Toscanini's son Walter remarked that an Italian audience for the film would see the significance of Arturo being willing to play these anthems and unwilling to play Giovinezza and the Marcia Reale because of his anti-Fascist political views.
Alexandr Hackenschmied, the film's director, expressed his view that the song was "ormai archeologico", but this was a countered in a letter by Walter Toscanini to Giuseppe Antonio Borgese, rejecting the objections of Borgese, Hackenschmied, and indeed the Office of War Information.
At the time, Walter stated that he believed that "The Internationale" had widespread relevance across Europe, and in 1966 he recounted in correspondence that the OWI had "panicked" when it had learned of the Soviet Union's plans, but Arturo had issued an ultimatum that if "The Internationale", "l'inno di tutte le glebe ed i lavoratori di tutto il mondo" was not included, that if the already done orchestration and performance were not used as-is, then they should forget about distributing the film entirely.
The inclusion of "The Internationale" in the Toscaninis' minds was not simply for the sake of a Soviet Union audience, but because of its relevance to all countries of the world. Although Walter did not consider "The Internationale" to be "good music", he considered it to be "more than the hymn of a nation or a party" and "an idea of brotherhood".

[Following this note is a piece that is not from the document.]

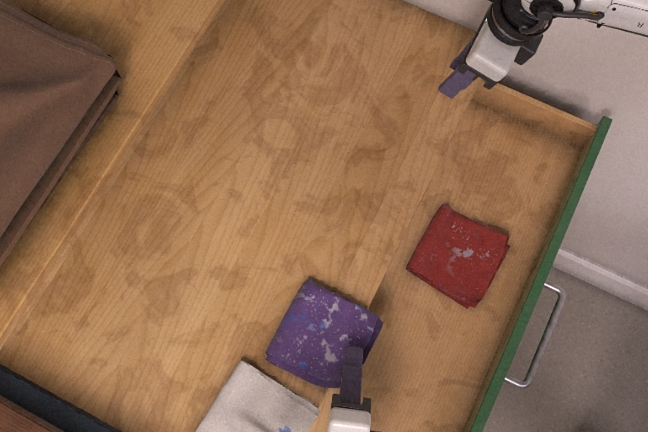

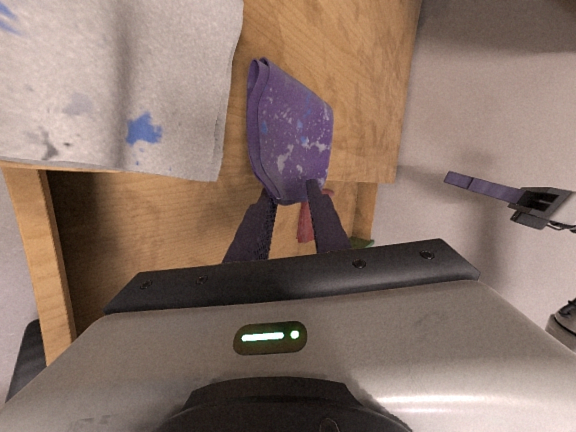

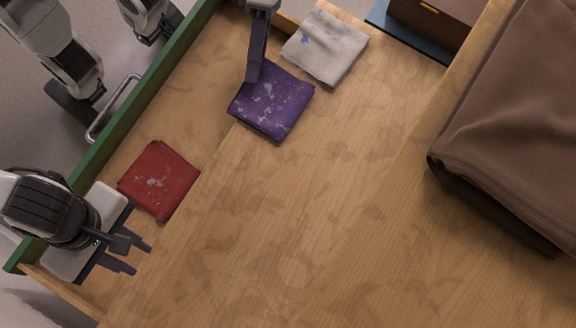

It would have been expensive to re-record a new performance of the Inno without "The Internationale", and thus it remained in the film as originally released. Some time during the McCarthy Era, however, it was edited out of re-released copies, and remained so until a 1988 Library of Congress release on video, which restored "The Internationale" to the film.

Winston Churchill and ''National Anthems of the Allies''

A similar situation had occurred earlier in the war with the BBC's popular weekly Sunday evening radio broadcast, preceding the Nine O'Clock News, titled National Anthems of the Allies, whose playlist was all of the national anthems of the countries allied with the United Kingdom, the list growing with each country that Germany invaded. After the Germans began their invasion of the Soviet Union on 22 June 1941, it was fully expected that "The Internationale", as the anthem of the Soviet Union, would be included in the playlist that day, but to people's surprise it was not, neither that week nor the week after. Winston Churchill, a staunch opponent of communism, had immediately sent word to the BBC via Anthony Eden that "The PM has issued an instruction to the Ministry of Information that the Internationale is on no account to be played by the B.B.C.".
Newspapers such as the Daily Express and Daily Mail were sharply critical of the Foreign Office, and questions were asked in the House of Commons. The ambassador Ivan Maisky recorded in his diary a conversation with Duff Cooper on 11 July 1941 where Cooper asked him if the music played after Vyacheslav Molotov's speech on 22 June would be acceptable to the Soviet Union, and he replied that it would not be. On the evening of 13 July, the BBC instead played, in Maisky's words, "a very beautiful but little-known Soviet song", which he described as demonstrating "the British Government's cowardice and foolishness". Rather than risk offending the Soviet Union by continuing to pointedly refuse to play its national anthem in a radio programme entitled National Anthems, the BBC discontinued the programme. Six months later, on 22 January 1942, Churchill relented and lifted the prohibition.
This relaxation enabled "The Internationale" to be used in wartime broadcasts and films, and at public occasions, thereafter. The BBC's 1943 Salute to the Red Army had a mass performance of "The Internationale" at the Royal Albert Hall by the choir of the Royal Choral Society, the BBC Symphony Orchestra, the London Philharmonic Orchestra, and military bands, in front of the flag of the Soviet Union and following a speech by Anthony Eden. The day before, which was Red Army Day, troops and the audience had sung "The Internationale" to the Lord Mayor of Bristol. The 1944 film Tawny Pipit depicted schoolchildren in the fictional village of Lipton Lea welcoming the character Olga Boclova to their town by singing "The Internationale".